Les neuroscientifiques appellent ces zones des plaques faciales et pensent qu'il s'agit de réseaux de neurones avec les fonctions spécialisées associées à la reconnaissance faciale. Ces dernières années, les chercheurs ont commencé à démêler ce que fait chacun de ces patchs. Cependant, la façon dont ils fonctionnent tous ensemble est mal comprise.

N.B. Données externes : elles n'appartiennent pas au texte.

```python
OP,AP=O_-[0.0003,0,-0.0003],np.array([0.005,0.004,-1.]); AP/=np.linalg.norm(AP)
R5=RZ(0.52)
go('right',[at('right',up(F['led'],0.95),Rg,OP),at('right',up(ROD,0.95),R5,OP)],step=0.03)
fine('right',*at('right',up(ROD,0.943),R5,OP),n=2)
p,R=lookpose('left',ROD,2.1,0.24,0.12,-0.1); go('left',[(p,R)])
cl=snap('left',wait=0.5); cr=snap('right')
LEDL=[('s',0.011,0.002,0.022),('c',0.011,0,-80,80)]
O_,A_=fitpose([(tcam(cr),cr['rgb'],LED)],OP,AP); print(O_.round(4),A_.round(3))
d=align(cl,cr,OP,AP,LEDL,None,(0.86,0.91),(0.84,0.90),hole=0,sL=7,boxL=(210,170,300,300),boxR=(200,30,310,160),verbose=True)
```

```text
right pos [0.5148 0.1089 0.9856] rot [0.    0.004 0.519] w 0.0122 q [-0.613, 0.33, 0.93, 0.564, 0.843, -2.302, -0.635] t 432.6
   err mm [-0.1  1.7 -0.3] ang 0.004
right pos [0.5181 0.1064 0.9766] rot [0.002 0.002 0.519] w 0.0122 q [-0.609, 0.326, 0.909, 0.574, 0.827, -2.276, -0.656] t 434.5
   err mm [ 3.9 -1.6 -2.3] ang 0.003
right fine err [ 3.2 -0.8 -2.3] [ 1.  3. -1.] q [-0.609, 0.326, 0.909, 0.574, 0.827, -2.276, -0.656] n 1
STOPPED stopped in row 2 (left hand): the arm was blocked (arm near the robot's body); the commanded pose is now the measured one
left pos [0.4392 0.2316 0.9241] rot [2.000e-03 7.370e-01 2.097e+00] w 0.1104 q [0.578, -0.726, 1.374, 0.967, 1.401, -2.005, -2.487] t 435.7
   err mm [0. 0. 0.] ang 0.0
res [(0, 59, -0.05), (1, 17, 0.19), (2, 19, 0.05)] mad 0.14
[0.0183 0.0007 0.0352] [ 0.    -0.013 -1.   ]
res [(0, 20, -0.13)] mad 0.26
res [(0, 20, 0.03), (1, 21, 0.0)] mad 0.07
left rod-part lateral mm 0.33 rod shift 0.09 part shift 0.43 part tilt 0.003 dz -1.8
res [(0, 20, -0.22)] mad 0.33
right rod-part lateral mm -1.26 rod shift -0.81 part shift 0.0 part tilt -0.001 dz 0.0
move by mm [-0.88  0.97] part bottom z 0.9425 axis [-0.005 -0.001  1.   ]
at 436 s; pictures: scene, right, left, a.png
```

Aujourd'hui, nous avons un aperçu de ce problème grâce au travail d'Amirhossein Farzmahdi à l'Institut de recherche sur les sciences fondamentales de Téhéran, en Iran, et de quelques amis du monde entier. Ces types ont construit un certain nombre de réseaux de neurones, chacun ayant les mêmes fonctions que celles trouvées dans le cerveau des singes. Ils les ont ensuite réunis pour voir comment ils fonctionnent dans leur ensemble.

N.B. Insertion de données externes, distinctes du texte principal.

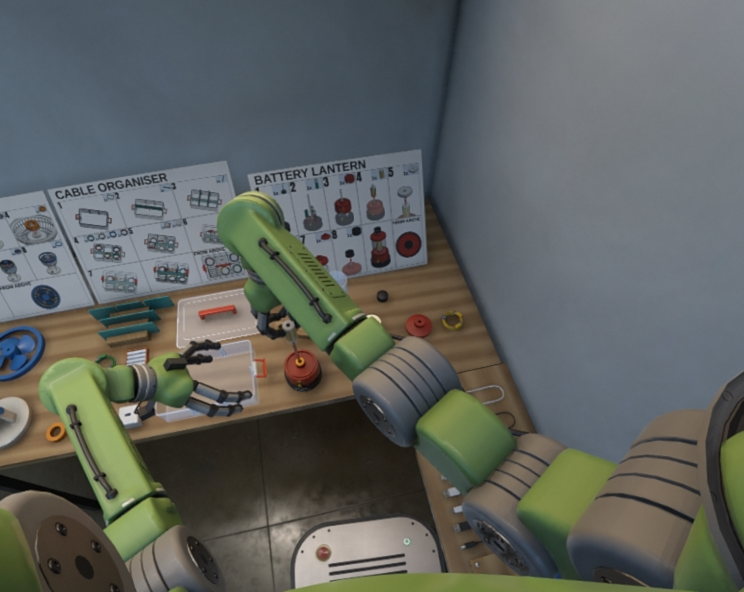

Le résultat est un réseau de neurones capable de reconnaître les visages avec précision. Mais ce n'est pas tout. Le réseau affiche également de nombreuses propriétés idiosyncrasiques de la reconnaissance faciale chez les humains et les singes, par exemple, l'incapacité de reconnaître facilement les visages lorsqu'ils sont à l'envers.

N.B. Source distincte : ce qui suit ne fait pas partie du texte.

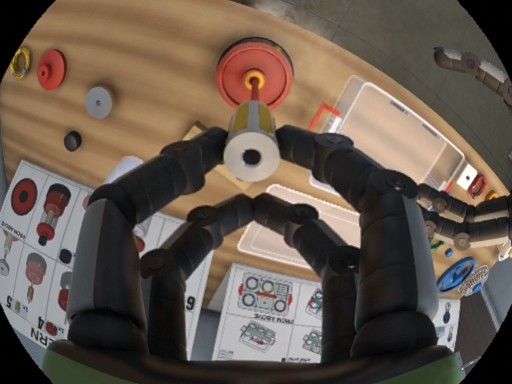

Le nouveau réseau de neurones se compose de six couches, les quatre premières étant formées pour extraire les caractéristiques primaires. Les deux premiers reconnaissent les bords, un peu comme deux zones du cortex visuel appelées V1 et V2. Les deux couches suivantes reconnaissent les parties du visage, telles que le motif des yeux, du nez et de la bouche. Ces couches simulent le comportement de parties du cerveau appelées V4 et les neurones IT antérieurs.
Le cinquième calque est entraîné à reconnaître le même visage sous différents angles. Il est connu sous le nom de couche sélective de la vue et inspiré des parties du cerveau des singes appelées patchs du milieu du visage.
La couche finale associe le visage à une identité. C'est ce qu'on appelle la couche sélective d'identité et simule une partie du cerveau simien connue sous le nom de patch de la face antérieure.
Farzmahdi et ses collaborateurs forment les couches du système à l'aide de différentes bases de données d'images. Par exemple, l'un des ensembles de données contient 740 images de visage composées de 37 vues différentes de 20 personnes. Un autre ensemble de données contient des images de 90 personnes prises sous 37 angles de vue différents. Ils disposent également d'un certain nombre d'ensembles de données pour évaluer les propriétés spécifiques du réseau neuronal.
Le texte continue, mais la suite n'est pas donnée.